Le sujet de la chanson en elle-même n’a à priori rien à voir avec la question de la colonisation. Les paroles parlent d’un homme qui voyage aux quatre coins du monde, en apprenant toutes les langues dans le seul but d’avoir des relations sexuelles avec les femmes de chaque pays, puis qui repart sans jamais garder d’attaches. Il peut paraître difficile de trouver le rapport entre un texte au sujet d’un homme à la recherche d’aventures sans lendemain à l’internationale, et un clip représentant explicitement la colonisation. On peut cependant en trouver un : le tourisme sexuel. En effet, le clip nous montre tous les aspects que prend la colonisation, mais se conclut par ce que les personnages sont finalement venus chercher : du sexe. Par ailleurs, comme dans le texte de la chanson, on nous montre les colonisateurs reprendre la mer juste après avoir obtenu ce qu’ils voulaient (bien qu’il y ait eu à priori une ellipse).
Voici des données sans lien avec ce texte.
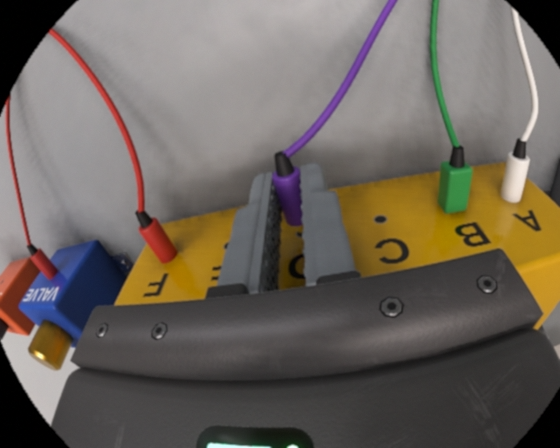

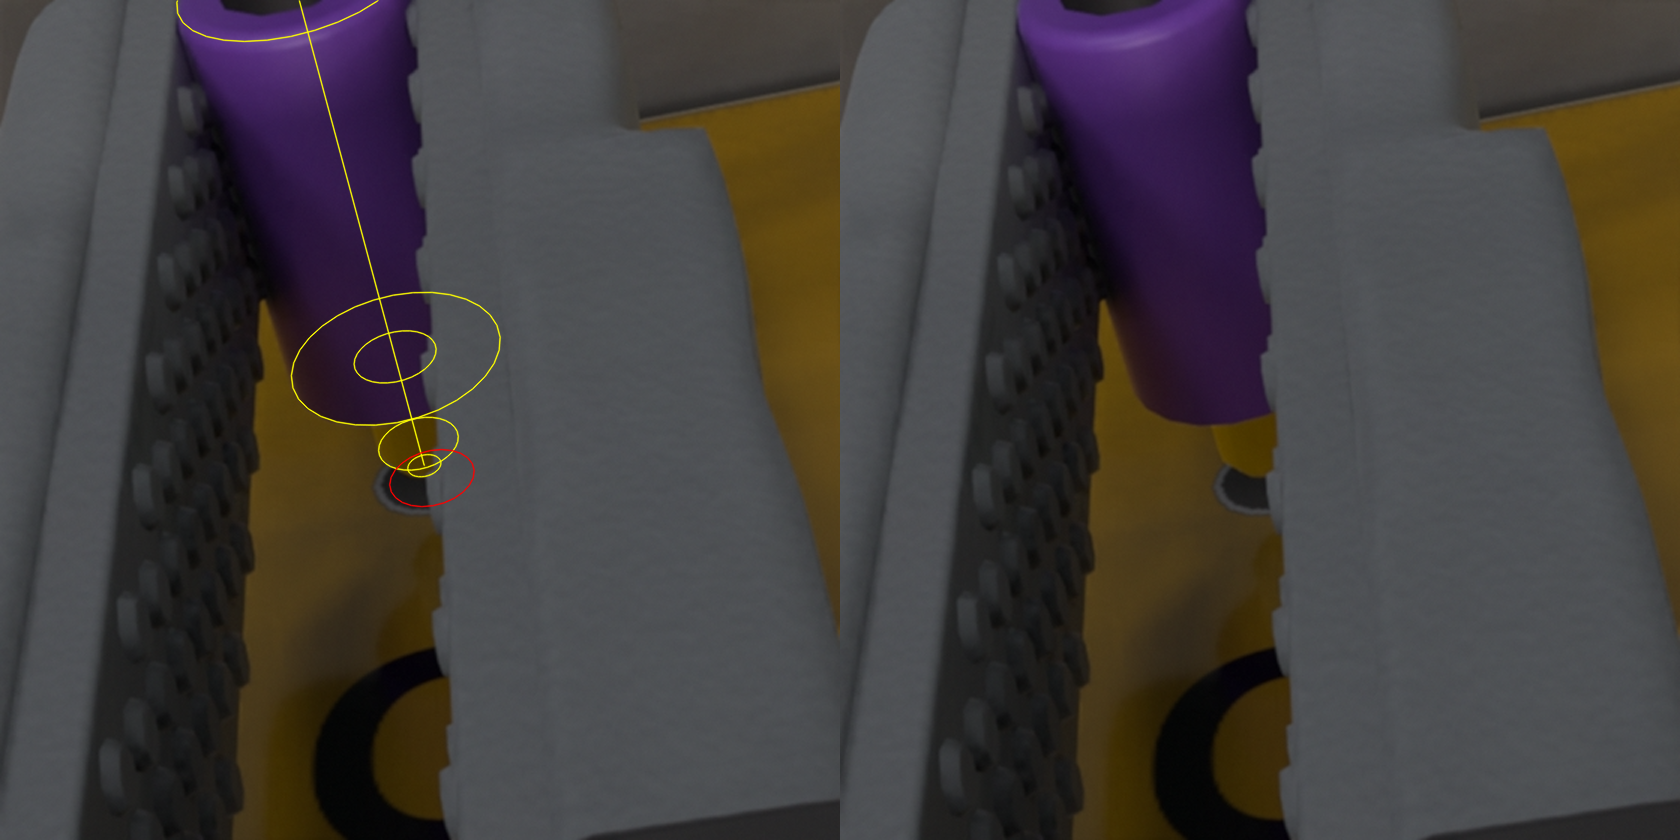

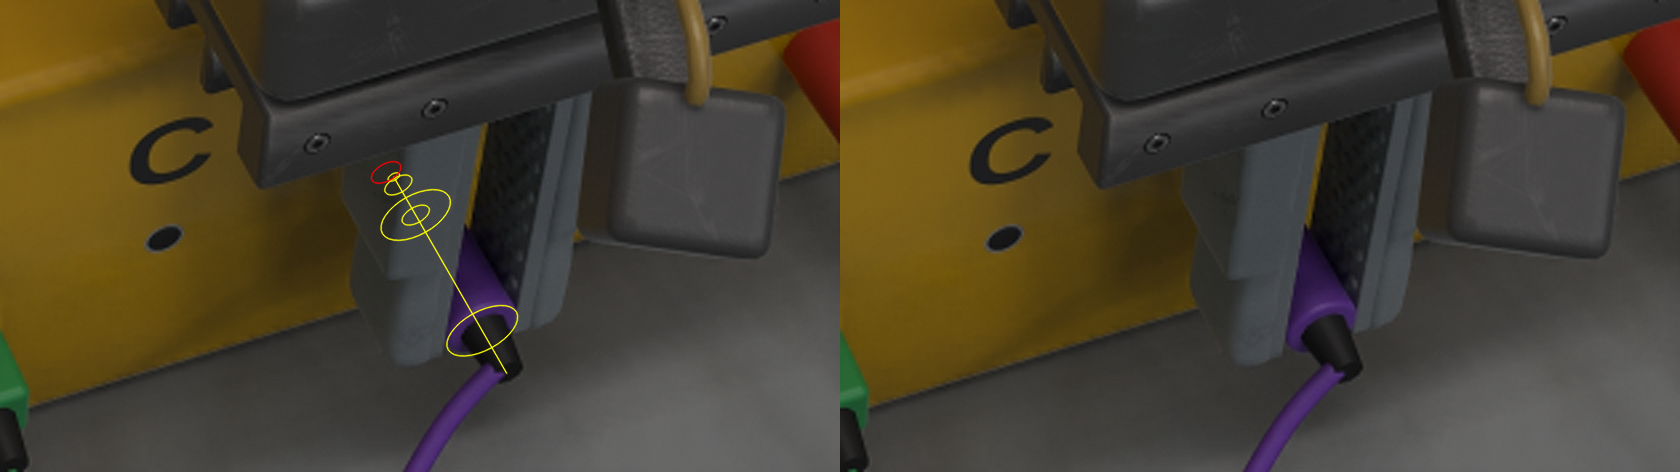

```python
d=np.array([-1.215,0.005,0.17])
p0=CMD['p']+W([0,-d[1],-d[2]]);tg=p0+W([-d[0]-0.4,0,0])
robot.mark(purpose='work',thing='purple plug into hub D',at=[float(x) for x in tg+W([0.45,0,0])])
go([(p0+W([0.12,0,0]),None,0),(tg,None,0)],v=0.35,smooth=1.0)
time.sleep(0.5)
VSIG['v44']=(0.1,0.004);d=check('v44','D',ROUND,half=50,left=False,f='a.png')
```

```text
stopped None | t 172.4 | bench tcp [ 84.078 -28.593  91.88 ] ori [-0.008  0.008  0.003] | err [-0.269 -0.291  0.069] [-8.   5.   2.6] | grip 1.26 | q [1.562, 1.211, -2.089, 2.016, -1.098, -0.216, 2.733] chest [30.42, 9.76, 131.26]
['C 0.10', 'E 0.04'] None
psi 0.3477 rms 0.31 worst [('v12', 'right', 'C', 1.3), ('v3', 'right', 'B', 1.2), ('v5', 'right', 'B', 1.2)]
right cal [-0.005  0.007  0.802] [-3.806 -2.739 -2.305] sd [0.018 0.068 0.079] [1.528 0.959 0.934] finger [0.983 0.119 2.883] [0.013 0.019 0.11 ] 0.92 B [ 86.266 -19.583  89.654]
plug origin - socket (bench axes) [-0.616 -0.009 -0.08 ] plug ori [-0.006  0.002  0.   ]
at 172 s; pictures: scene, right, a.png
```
La seule manière de composer avec le racisme, c’est d’en faire une satire. Joern Heitman, réalisateur du clip – source : making-of officiel de Ausländer
Nous trouvons davantage d’informations sur les intentions derrière ce clip, dans son making-of. Joern Heitman, le réalisateur, déclare : « Pour moi, l’homme blanc arrive en Afrique, et se comporte comme un imbécile parce qu’il pense que c’est la meilleure façon de faire ». Heitman nous explique qu’en dépit du ton léger et humoristique du morceau, le clip vise à mettre la société occidentale face à ses propres images, d’hier et d’aujourd’hui. En effet, le canot pneumatique à bord duquel les membres du groupe arrivent peut tout à fait être une allusion au parcours difficile de nombreux migrants en Méditerrannée. On trouve également un plan où une fillette est assise sur les genoux de Till Lindemann, toujours vêtu en missionnaire, référence aux affaires de pédocriminalité qui secouent l’église catholique, que le groupe dénonce par ailleurs dans le titre Zeig Dich.
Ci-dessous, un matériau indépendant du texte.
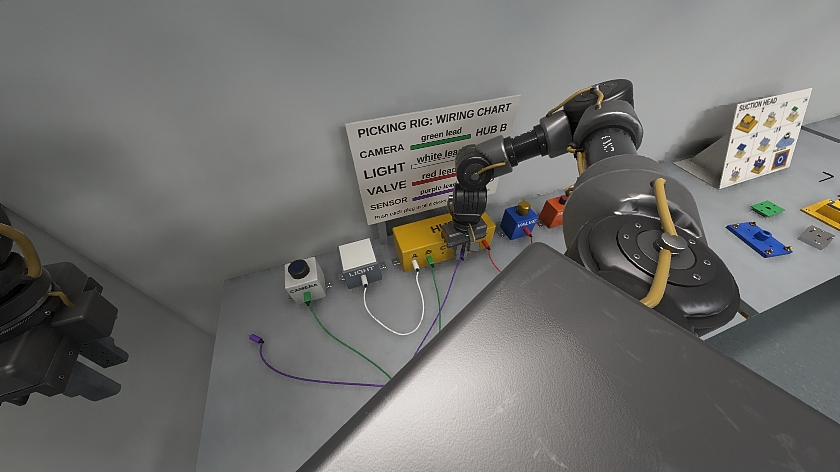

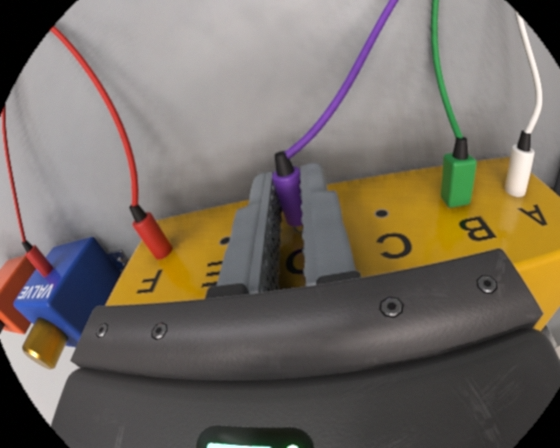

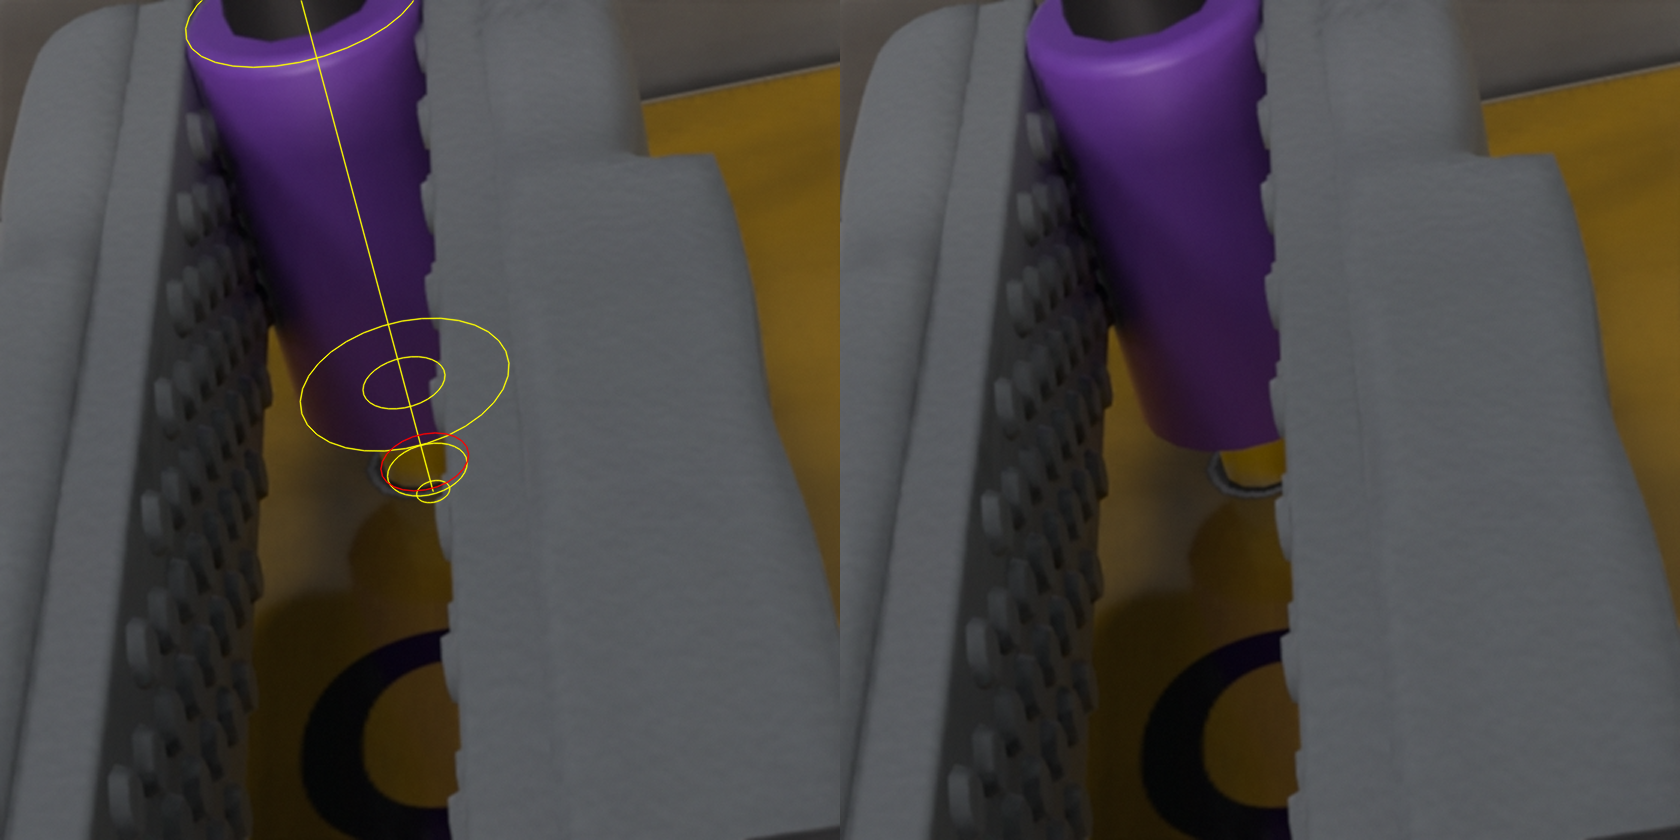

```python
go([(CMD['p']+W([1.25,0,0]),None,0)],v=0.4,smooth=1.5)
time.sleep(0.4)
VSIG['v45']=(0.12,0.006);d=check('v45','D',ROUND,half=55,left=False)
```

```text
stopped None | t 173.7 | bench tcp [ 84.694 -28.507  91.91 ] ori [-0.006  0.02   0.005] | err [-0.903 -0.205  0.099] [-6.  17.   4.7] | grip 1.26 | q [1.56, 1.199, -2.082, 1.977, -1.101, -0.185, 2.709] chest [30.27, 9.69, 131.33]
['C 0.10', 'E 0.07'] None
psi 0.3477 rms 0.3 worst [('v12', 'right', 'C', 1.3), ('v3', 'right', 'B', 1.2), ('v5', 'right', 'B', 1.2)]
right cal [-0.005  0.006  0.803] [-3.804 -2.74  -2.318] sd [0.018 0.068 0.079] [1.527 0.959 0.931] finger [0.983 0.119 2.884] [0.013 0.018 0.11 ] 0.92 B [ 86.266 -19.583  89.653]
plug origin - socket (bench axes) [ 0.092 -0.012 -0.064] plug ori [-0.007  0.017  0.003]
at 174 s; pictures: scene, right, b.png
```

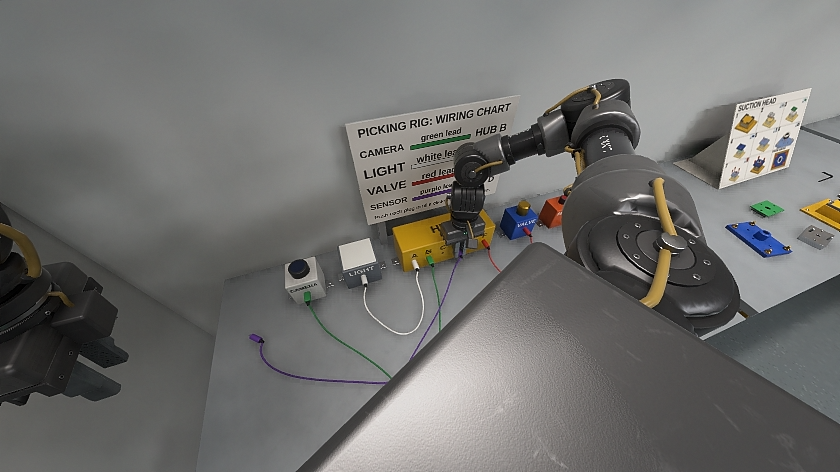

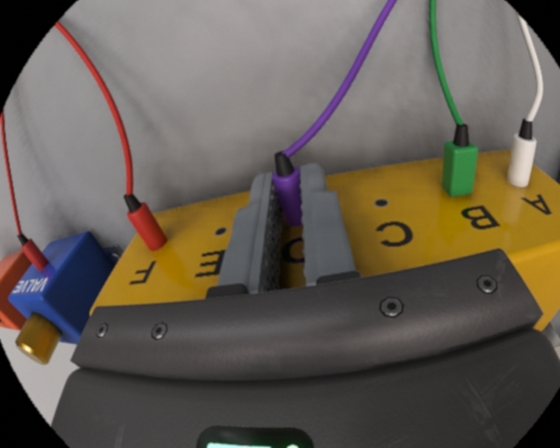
Le clip de Ausländer serait alors une dénonciation satirique des crimes de la société occidentale au cours de l’histoire. On voit les colonisateurs asservir le peuple autochtone, imposer leur culture et leur religion, piller les ressources de l’île et s’en aller après avoir obtenu les faveurs sexuelles des femmes, même si tout cela se fait sans violence. Nous sommes donc face à un clip ironique, qui confronte l’occident à son passé et à son présent avec un humour grinçant. Le réalisateur déclare : « La seule manière de composer avec le racisme, c’est d’en faire une satire ».
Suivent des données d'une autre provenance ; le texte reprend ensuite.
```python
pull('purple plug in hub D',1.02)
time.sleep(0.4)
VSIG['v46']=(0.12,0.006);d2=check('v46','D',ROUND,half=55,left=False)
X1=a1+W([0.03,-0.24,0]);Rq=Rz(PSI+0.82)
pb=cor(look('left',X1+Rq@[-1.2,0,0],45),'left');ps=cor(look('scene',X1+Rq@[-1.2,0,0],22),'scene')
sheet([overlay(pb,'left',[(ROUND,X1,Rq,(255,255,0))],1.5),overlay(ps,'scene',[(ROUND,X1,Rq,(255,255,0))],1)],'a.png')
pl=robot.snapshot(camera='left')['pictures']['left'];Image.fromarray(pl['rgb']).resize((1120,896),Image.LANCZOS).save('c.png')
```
Lorsque l’on n’est pas familier de l’esthétique particulière de Rammstein, il est cependant facile de prendre le message à l’envers, et d’interpréter ce clip comme une apologie du colonialisme. En effet, les Allemands entretiennent dans beaucoup de leurs clips une certaine ambiguïté, jouant de leur image controversée. Le groupe a régulièrement été accusé d’être d’extrême-droite, mais celui-ci l’a toujours démenti et à même composé en réponse le titre Links 2, 3, 4 dans lequel il scande : « Ils prétendent que j’ai le cœur à droite, pourtant quand je regarde vers le bas je le vois battre à gauche ». En effet, lorsque l’on s’intéresse aux textes de Rammstein, on constate que leurs prises de position sont loin de l’idéologie d’extrême-droite, mais les engagements qu’ils portent sont très souvent véhiculés par la provocation.
En concert, les allemands renouvellent leur allusion à la crise migratoire, en arrivant sur scène en canot. C’est d’ailleurs sur ce titre qu’ils choisissent d’afficher leur soutien à la communauté LGBT. En résumé, Ausländer de Rammstein est un clip provoquant qui use de la satire et de l’ironie pour confronter la société occidentale à ses propres images. Le groupe dénonce ici les actes de « l’homme blanc », dans le passé avec la colonisation, et encore aujourd’hui avec notamment le tourisme sexuel. Rammstein ne sont pas les seuls à ramener ce sujet sur le devant de la scène : bien des années après les faits, les artistes contemporains, notamment dans le milieu du rap, ont encore des choses à dire sur la colonisation.